Don't return that duct tape just yet

It is my monument of shame.

Sitting in my study is an unopened box, roughly 18 inches on a side. Inside is a generous supply of plastic sheeting and duct tape, the fulfillment of a recent online order to Home Depot. Sometime between the placement of the order and its arrival, sanity crept in.

As we all now know, duct tape and plastic don't have much to do with surviving a terrorist attack. And yet, in lemming-like fashion, Washingtonians and New Yorkers have managed to accumulate a gargantuan supply of the stuff. Putting aside the obviously important question of how we should really prepare for attacks, we now confront an even bigger question. While our leaders struggle with the elusive aim of beating our swords into plowshares, we face the more immediate challenge of beating our personal mountains of silver tape into - what?

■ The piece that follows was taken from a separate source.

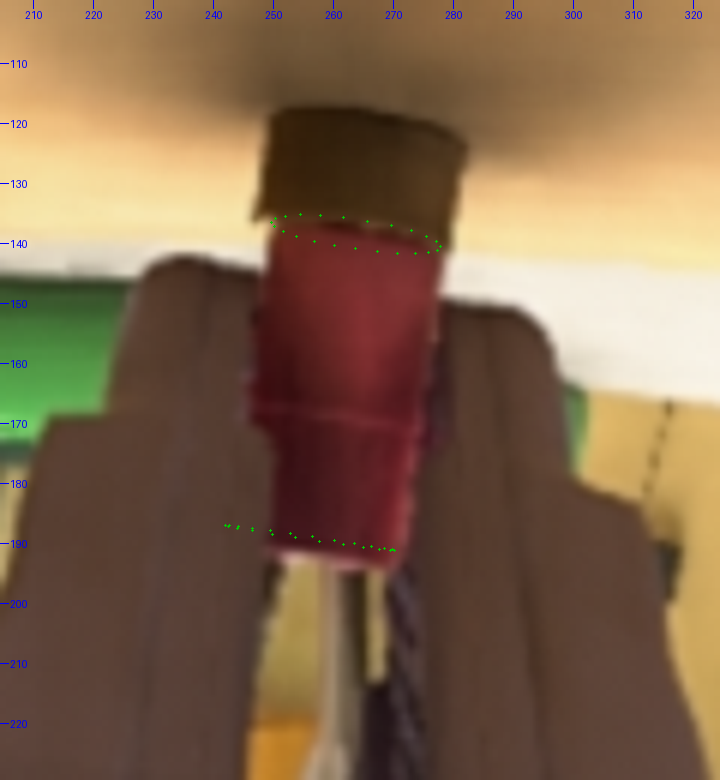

Amazon.com has a list of suggested reading. In "Ductigami: The Art of Tape," author Joe Wilson offers 14 projects for making cool and useful stuff out of you-know-what. Online reviewers seem to have a special fondness for the waterproof duct-tape wallet. I am more intrigued with the "flak-proof" barbecue apron. Those hankering for a gun-metal gray baseball cap or TV chair caddy will find their desires met as well.

A team of writers compiled "The Jumbo Duct Tape Book," whose lone reviewer commends the book's "fatness" and calls it the product of a "lifetime obsession." The book proceeds from this core maxim: "If it ain't stuck, and it's supposed to be, duct tape it." Less practical and more zany than Ductigami, this attempt at a duct-tape coffee-table book could be the must-have Father's Day gift for 2003.

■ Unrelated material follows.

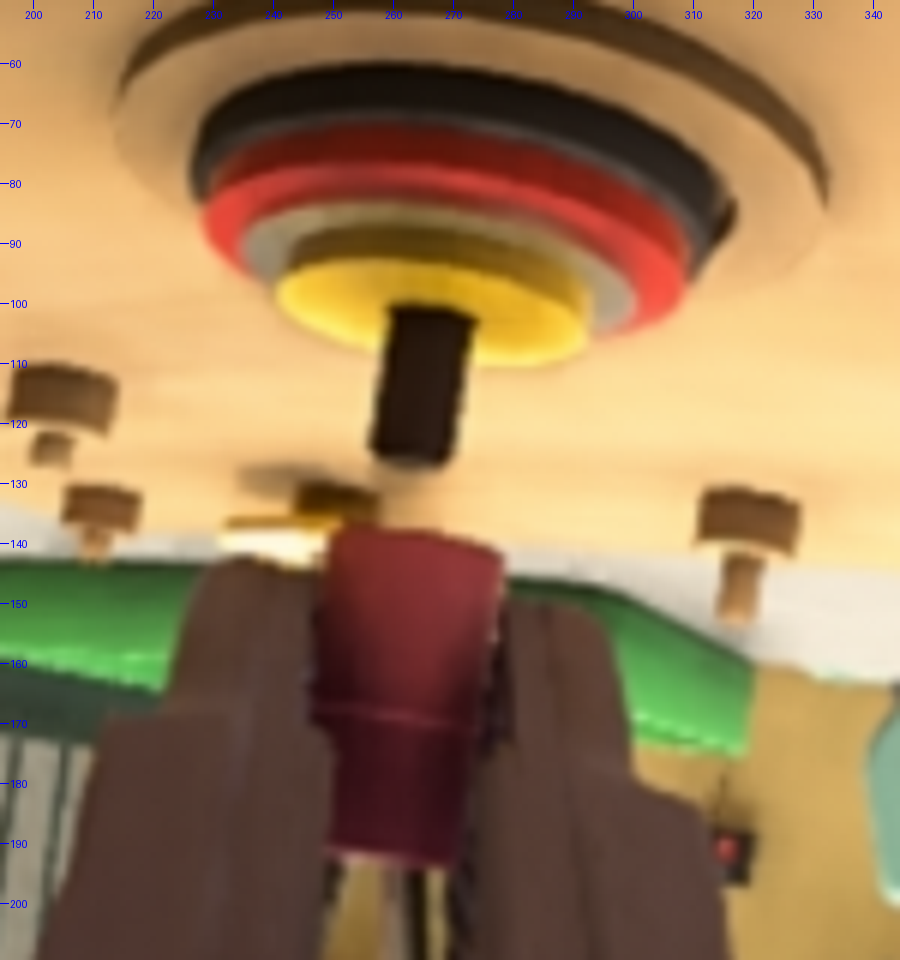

These same authors have another tome: "Duct Shui: A New Tape on an Ancient Philosophy," bringing a much-needed Eastern sensibility to the art of the tape. Here one learns how to attract wealth, achieve order and control in the workplace and at home, and generally keep your yin and yang nicely bound together.

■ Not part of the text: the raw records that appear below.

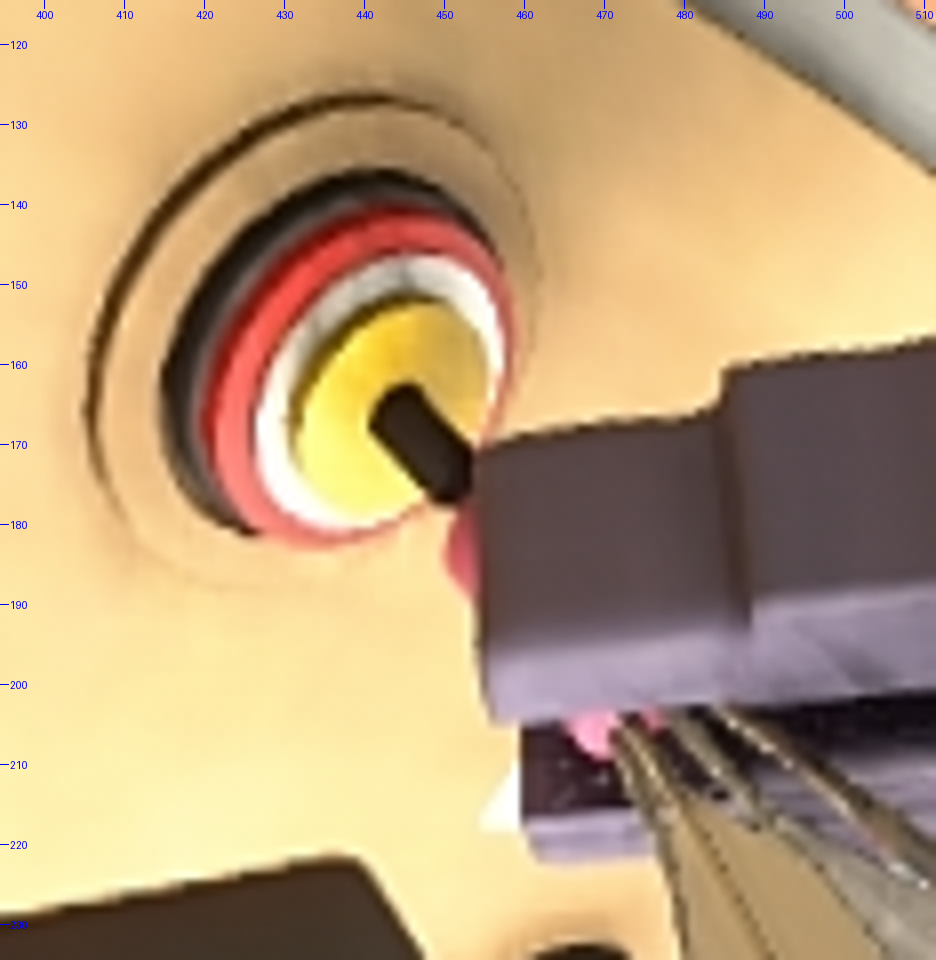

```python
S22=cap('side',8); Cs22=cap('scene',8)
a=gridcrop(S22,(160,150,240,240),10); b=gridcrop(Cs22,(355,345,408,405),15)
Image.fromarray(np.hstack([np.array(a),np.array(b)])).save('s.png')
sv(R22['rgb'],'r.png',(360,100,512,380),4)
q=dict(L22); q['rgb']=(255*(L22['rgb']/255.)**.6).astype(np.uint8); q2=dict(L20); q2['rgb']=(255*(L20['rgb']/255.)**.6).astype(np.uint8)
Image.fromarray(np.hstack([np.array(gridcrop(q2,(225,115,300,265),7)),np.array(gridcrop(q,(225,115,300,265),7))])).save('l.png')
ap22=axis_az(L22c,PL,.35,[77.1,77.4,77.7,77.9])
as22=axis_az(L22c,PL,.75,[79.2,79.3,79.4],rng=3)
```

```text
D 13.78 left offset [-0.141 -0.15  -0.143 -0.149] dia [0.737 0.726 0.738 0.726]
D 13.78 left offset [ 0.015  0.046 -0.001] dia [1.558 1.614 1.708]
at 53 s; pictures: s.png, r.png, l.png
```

An aspiring Martha Stewart for sure, teenager Ellie Schiedermayer's "Got Tape?: Roll Out the Fun with Duct Tape," showcases 25 projects to bring a certain domesticity to a party, complete with plans for belts, picture frames, bracelets, and purses.

So no excuses. If you can't return it, make something. Or do what I've done: Leave your cache unopened and in plain sight, a reminder of madness, or, like the monolith in "2001: A Space Odyssey," an exhortation to some higher evolutionary state. As far as the plastic sheeting goes, you're on your own.

Mark Rovner is a communications consultant to nonprofits and charities in Washington, D.C.